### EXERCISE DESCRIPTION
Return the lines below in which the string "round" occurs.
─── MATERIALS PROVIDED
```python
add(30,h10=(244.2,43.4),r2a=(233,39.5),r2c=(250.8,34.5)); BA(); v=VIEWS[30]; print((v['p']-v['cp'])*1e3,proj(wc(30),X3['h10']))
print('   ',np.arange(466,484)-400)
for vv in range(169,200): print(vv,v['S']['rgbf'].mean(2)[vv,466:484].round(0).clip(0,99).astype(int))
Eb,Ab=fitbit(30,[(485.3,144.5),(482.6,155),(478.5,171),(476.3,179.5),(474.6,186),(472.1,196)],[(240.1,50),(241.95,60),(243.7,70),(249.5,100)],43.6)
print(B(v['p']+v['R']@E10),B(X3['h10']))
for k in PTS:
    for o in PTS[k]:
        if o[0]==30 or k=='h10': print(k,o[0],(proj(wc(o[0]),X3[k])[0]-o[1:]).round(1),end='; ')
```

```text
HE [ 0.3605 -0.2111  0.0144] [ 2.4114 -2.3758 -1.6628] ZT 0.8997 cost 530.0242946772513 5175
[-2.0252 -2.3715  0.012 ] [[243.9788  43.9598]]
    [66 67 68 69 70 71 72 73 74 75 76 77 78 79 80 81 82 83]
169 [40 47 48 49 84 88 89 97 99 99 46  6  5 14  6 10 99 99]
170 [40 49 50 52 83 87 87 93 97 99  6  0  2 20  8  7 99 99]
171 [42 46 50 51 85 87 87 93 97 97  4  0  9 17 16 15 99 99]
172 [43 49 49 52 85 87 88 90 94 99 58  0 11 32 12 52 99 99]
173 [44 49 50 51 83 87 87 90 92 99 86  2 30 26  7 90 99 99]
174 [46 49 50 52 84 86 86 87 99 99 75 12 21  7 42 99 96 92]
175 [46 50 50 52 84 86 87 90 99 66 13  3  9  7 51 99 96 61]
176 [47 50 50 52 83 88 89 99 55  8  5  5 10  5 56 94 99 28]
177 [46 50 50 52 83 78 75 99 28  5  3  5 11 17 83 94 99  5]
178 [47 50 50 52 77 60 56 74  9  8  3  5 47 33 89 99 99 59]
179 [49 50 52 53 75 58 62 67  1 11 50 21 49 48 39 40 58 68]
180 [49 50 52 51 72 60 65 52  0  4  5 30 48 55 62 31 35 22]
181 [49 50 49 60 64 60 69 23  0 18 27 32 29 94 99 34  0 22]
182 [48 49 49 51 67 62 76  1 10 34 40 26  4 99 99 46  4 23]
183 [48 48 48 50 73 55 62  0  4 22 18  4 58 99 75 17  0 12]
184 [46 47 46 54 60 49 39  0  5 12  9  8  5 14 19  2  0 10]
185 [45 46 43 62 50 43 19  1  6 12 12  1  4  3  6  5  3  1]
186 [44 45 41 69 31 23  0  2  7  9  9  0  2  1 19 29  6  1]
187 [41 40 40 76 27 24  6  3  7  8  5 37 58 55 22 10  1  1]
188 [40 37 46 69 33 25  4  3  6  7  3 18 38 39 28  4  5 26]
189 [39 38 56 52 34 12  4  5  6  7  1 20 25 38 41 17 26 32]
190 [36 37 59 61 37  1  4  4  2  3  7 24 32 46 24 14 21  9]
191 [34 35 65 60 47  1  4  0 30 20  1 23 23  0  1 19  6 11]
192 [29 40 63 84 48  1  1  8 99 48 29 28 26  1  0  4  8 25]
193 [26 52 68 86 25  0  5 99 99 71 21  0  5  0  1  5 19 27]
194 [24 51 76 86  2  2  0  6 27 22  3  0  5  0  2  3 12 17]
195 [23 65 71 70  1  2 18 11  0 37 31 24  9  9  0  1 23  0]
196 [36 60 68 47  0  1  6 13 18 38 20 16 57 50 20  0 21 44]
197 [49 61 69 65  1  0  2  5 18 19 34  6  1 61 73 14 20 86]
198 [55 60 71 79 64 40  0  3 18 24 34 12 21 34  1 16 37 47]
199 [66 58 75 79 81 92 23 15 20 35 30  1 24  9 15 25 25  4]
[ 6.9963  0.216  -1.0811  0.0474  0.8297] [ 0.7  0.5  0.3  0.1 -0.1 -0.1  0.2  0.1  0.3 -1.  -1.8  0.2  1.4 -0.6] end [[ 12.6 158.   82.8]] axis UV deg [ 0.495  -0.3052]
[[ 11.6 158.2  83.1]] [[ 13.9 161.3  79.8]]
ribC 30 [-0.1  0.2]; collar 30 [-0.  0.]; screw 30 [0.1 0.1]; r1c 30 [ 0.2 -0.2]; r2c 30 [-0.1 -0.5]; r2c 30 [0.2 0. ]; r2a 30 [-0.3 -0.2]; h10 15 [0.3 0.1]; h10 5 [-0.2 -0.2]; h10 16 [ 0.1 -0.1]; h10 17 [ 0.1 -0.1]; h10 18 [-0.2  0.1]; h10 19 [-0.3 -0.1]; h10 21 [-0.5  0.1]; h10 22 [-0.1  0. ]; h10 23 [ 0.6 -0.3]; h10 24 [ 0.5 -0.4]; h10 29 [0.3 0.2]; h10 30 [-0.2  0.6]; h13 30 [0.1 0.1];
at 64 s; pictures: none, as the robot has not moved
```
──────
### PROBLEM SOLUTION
for vv in range(169,200): print(vv,v['S']['rgbf'].mean(2)[vv,466:484].round(0).clip(0,99).astype(int))
        if o[0]==30 or k=='h10': print(k,o[0],(proj(wc(o[0]),X3[k])[0]-o[1:]).round(1),end='; ')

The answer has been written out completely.